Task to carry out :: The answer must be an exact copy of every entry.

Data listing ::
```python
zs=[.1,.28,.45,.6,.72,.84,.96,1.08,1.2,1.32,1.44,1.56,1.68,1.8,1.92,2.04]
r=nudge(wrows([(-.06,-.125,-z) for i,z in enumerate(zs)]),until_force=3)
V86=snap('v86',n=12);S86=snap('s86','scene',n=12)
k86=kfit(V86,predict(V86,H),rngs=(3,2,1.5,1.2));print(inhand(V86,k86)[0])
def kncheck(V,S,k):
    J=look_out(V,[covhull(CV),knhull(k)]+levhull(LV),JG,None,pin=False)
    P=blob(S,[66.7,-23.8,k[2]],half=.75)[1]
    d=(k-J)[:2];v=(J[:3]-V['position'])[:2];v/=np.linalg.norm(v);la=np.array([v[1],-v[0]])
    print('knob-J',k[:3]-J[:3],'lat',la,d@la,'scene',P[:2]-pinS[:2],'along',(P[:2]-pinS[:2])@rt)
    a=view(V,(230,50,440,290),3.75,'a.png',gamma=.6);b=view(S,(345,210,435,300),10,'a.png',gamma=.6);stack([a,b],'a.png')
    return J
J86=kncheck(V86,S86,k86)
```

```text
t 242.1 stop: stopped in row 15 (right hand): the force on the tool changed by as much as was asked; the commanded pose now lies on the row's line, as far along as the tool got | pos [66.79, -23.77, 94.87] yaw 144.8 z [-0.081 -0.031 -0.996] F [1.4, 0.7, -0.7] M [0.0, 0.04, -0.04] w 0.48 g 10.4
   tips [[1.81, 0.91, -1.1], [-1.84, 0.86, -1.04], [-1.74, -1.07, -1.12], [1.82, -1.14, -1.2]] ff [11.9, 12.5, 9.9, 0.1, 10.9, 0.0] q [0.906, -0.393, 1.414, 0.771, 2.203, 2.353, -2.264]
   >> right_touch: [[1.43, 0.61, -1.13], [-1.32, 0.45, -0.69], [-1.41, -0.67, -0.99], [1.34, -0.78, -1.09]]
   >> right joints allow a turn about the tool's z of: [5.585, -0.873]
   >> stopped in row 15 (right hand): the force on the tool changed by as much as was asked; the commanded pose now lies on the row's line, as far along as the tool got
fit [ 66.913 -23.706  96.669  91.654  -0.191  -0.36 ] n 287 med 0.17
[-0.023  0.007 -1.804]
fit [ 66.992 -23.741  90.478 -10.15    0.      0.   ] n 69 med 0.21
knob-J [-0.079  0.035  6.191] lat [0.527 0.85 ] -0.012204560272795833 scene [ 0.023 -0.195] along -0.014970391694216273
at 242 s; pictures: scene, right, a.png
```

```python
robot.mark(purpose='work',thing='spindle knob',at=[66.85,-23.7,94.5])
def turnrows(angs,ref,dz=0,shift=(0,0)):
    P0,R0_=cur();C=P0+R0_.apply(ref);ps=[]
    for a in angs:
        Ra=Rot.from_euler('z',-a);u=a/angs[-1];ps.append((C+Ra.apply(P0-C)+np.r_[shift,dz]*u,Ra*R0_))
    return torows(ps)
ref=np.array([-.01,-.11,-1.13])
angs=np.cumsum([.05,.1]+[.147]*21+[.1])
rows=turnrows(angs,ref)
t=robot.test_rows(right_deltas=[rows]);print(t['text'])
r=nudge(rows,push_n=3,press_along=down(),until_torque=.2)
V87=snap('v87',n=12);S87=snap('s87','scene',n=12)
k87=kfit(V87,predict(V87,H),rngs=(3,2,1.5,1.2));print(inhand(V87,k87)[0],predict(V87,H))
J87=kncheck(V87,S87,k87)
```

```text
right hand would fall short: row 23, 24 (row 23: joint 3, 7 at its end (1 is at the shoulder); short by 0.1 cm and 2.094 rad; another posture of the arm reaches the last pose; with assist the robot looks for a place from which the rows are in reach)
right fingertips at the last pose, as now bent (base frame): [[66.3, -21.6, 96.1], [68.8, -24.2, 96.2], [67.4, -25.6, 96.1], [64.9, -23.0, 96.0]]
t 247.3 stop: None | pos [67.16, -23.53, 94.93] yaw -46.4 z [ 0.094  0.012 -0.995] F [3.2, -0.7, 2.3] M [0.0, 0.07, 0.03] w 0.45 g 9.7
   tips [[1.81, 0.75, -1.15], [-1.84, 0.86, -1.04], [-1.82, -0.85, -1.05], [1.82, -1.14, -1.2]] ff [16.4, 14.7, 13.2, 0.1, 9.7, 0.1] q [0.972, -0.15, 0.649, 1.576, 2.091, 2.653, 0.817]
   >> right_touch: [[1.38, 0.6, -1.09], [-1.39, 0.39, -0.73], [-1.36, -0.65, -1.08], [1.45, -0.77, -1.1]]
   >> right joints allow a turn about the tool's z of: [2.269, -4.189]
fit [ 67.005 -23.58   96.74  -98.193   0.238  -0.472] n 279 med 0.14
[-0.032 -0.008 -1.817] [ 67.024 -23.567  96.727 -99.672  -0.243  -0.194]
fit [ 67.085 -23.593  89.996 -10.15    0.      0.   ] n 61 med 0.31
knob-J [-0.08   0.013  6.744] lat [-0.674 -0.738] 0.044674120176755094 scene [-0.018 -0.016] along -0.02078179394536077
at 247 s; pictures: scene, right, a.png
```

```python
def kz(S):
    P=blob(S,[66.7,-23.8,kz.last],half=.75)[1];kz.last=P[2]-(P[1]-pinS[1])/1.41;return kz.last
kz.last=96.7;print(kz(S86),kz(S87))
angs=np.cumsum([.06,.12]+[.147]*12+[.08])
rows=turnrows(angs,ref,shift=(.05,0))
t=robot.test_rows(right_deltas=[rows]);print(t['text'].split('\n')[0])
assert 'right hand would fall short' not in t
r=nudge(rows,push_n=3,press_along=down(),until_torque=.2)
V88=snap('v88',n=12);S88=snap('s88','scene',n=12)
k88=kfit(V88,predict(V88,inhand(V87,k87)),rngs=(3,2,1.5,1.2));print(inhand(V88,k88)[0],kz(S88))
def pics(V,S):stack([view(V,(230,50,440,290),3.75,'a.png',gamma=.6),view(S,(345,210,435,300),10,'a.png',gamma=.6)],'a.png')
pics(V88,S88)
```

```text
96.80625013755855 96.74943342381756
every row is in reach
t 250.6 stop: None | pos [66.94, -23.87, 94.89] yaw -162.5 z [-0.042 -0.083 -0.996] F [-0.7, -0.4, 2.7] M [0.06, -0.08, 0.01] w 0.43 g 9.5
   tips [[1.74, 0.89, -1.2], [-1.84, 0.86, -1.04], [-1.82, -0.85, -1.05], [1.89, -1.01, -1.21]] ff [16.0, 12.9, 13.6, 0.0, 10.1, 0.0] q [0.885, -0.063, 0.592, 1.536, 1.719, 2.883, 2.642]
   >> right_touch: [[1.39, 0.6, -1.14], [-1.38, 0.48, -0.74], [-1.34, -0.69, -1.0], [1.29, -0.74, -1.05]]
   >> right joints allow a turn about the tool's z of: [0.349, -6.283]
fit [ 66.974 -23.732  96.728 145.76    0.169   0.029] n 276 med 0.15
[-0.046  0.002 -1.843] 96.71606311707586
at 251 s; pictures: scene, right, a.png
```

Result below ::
```python
zs=[.1,.28,.45,.6,.72,.84,.96,1.08,1.2,1.32,1.44,1.56,1.68,1.8,1.92,2.04]
r=nudge(wrows([(-.06,-.125,-z) for i,z in enumerate(zs)]),until_force=3)
V86=snap('v86',n=12);S86=snap('s86','scene',n=12)
k86=kfit(V86,predict(V86,H),rngs=(3,2,1.5,1.2));print(inhand(V86,k86)[0])
def kncheck(V,S,k):
    J=look_out(V,[covhull(CV),knhull(k)]+levhull(LV),JG,None,pin=False)
    P=blob(S,[66.7,-23.8,k[2]],half=.75)[1]
    d=(k-J)[:2];v=(J[:3]-V['position'])[:2];v/=np.linalg.norm(v);la=np.array([v[1],-v[0]])
    print('knob-J',k[:3]-J[:3],'lat',la,d@la,'scene',P[:2]-pinS[:2],'along',(P[:2]-pinS[:2])@rt)
    a=view(V,(230,50,440,290),3.75,'a.png',gamma=.6);b=view(S,(345,210,435,300),10,'a.png',gamma=.6);stack([a,b],'a.png')
    return J
J86=kncheck(V86,S86,k86)
```

```text
t 242.1 stop: stopped in row 15 (right hand): the force on the tool changed by as much as was asked; the commanded pose now lies on the row's line, as far along as the tool got | pos [66.79, -23.77, 94.87] yaw 144.8 z [-0.081 -0.031 -0.996] F [1.4, 0.7, -0.7] M [0.0, 0.04, -0.04] w 0.48 g 10.4
   tips [[1.81, 0.91, -1.1], [-1.84, 0.86, -1.04], [-1.74, -1.07, -1.12], [1.82, -1.14, -1.2]] ff [11.9, 12.5, 9.9, 0.1, 10.9, 0.0] q [0.906, -0.393, 1.414, 0.771, 2.203, 2.353, -2.264]
   >> right_touch: [[1.43, 0.61, -1.13], [-1.32, 0.45, -0.69], [-1.41, -0.67, -0.99], [1.34, -0.78, -1.09]]
   >> right joints allow a turn about the tool's z of: [5.585, -0.873]
   >> stopped in row 15 (right hand): the force on the tool changed by as much as was asked; the commanded pose now lies on the row's line, as far along as the tool got
fit [ 66.913 -23.706  96.669  91.654  -0.191  -0.36 ] n 287 med 0.17
[-0.023  0.007 -1.804]
fit [ 66.992 -23.741  90.478 -10.15    0.      0.   ] n 69 med 0.21
knob-J [-0.079  0.035  6.191] lat [0.527 0.85 ] -0.012204560272795833 scene [ 0.023 -0.195] along -0.014970391694216273
at 242 s; pictures: scene, right, a.png
```

```python
robot.mark(purpose='work',thing='spindle knob',at=[66.85,-23.7,94.5])
def turnrows(angs,ref,dz=0,shift=(0,0)):
    P0,R0_=cur();C=P0+R0_.apply(ref);ps=[]
    for a in angs:
        Ra=Rot.from_euler('z',-a);u=a/angs[-1];ps.append((C+Ra.apply(P0-C)+np.r_[shift,dz]*u,Ra*R0_))
    return torows(ps)
ref=np.array([-.01,-.11,-1.13])
angs=np.cumsum([.05,.1]+[.147]*21+[.1])
rows=turnrows(angs,ref)
t=robot.test_rows(right_deltas=[rows]);print(t['text'])
r=nudge(rows,push_n=3,press_along=down(),until_torque=.2)
V87=snap('v87',n=12);S87=snap('s87','scene',n=12)
k87=kfit(V87,predict(V87,H),rngs=(3,2,1.5,1.2));print(inhand(V87,k87)[0],predict(V87,H))
J87=kncheck(V87,S87,k87)
```

```text
right hand would fall short: row 23, 24 (row 23: joint 3, 7 at its end (1 is at the shoulder); short by 0.1 cm and 2.094 rad; another posture of the arm reaches the last pose; with assist the robot looks for a place from which the rows are in reach)
right fingertips at the last pose, as now bent (base frame): [[66.3, -21.6, 96.1], [68.8, -24.2, 96.2], [67.4, -25.6, 96.1], [64.9, -23.0, 96.0]]
t 247.3 stop: None | pos [67.16, -23.53, 94.93] yaw -46.4 z [ 0.094  0.012 -0.995] F [3.2, -0.7, 2.3] M [0.0, 0.07, 0.03] w 0.45 g 9.7
   tips [[1.81, 0.75, -1.15], [-1.84, 0.86, -1.04], [-1.82, -0.85, -1.05], [1.82, -1.14, -1.2]] ff [16.4, 14.7, 13.2, 0.1, 9.7, 0.1] q [0.972, -0.15, 0.649, 1.576, 2.091, 2.653, 0.817]
   >> right_touch: [[1.38, 0.6, -1.09], [-1.39, 0.39, -0.73], [-1.36, -0.65, -1.08], [1.45, -0.77, -1.1]]
   >> right joints allow a turn about the tool's z of: [2.269, -4.189]
fit [ 67.005 -23.58   96.74  -98.193   0.238  -0.472] n 279 med 0.14
[-0.032 -0.008 -1.817] [ 67.024 -23.567  96.727 -99.672  -0.243  -0.194]
fit [ 67.085 -23.593  89.996 -10.15    0.      0.   ] n 61 med 0.31
knob-J [-0.08   0.013  6.744] lat [-0.674 -0.738] 0.044674120176755094 scene [-0.018 -0.016] along -0.02078179394536077
at 247 s; pictures: scene, right, a.png
```

```python
def kz(S):
    P=blob(S,[66.7,-23.8,kz.last],half=.75)[1];kz.last=P[2]-(P[1]-pinS[1])/1.41;return kz.last
kz.last=96.7;print(kz(S86),kz(S87))
angs=np.cumsum([.06,.12]+[.147]*12+[.08])
rows=turnrows(angs,ref,shift=(.05,0))
t=robot.test_rows(right_deltas=[rows]);print(t['text'].split('\n')[0])
assert 'right hand would fall short' not in t
r=nudge(rows,push_n=3,press_along=down(),until_torque=.2)
V88=snap('v88',n=12);S88=snap('s88','scene',n=12)
k88=kfit(V88,predict(V88,inhand(V87,k87)),rngs=(3,2,1.5,1.2));print(inhand(V88,k88)[0],kz(S88))
def pics(V,S):stack([view(V,(230,50,440,290),3.75,'a.png',gamma=.6),view(S,(345,210,435,300),10,'a.png',gamma=.6)],'a.png')
pics(V88,S88)
```

```text
96.80625013755855 96.74943342381756
every row is in reach
t 250.6 stop: None | pos [66.94, -23.87, 94.89] yaw -162.5 z [-0.042 -0.083 -0.996] F [-0.7, -0.4, 2.7] M [0.06, -0.08, 0.01] w 0.43 g 9.5
   tips [[1.74, 0.89, -1.2], [-1.84, 0.86, -1.04], [-1.82, -0.85, -1.05], [1.89, -1.01, -1.21]] ff [16.0, 12.9, 13.6, 0.0, 10.1, 0.0] q [0.885, -0.063, 0.592, 1.536, 1.719, 2.883, 2.642]
   >> right_touch: [[1.39, 0.6, -1.14], [-1.38, 0.48, -0.74], [-1.34, -0.69, -1.0], [1.29, -0.74, -1.05]]
   >> right joints allow a turn about the tool's z of: [0.349, -6.283]
fit [ 66.974 -23.732  96.728 145.76    0.169   0.029] n 276 med 0.15
[-0.046  0.002 -1.843] 96.71606311707586
at 251 s; pictures: scene, right, a.png
```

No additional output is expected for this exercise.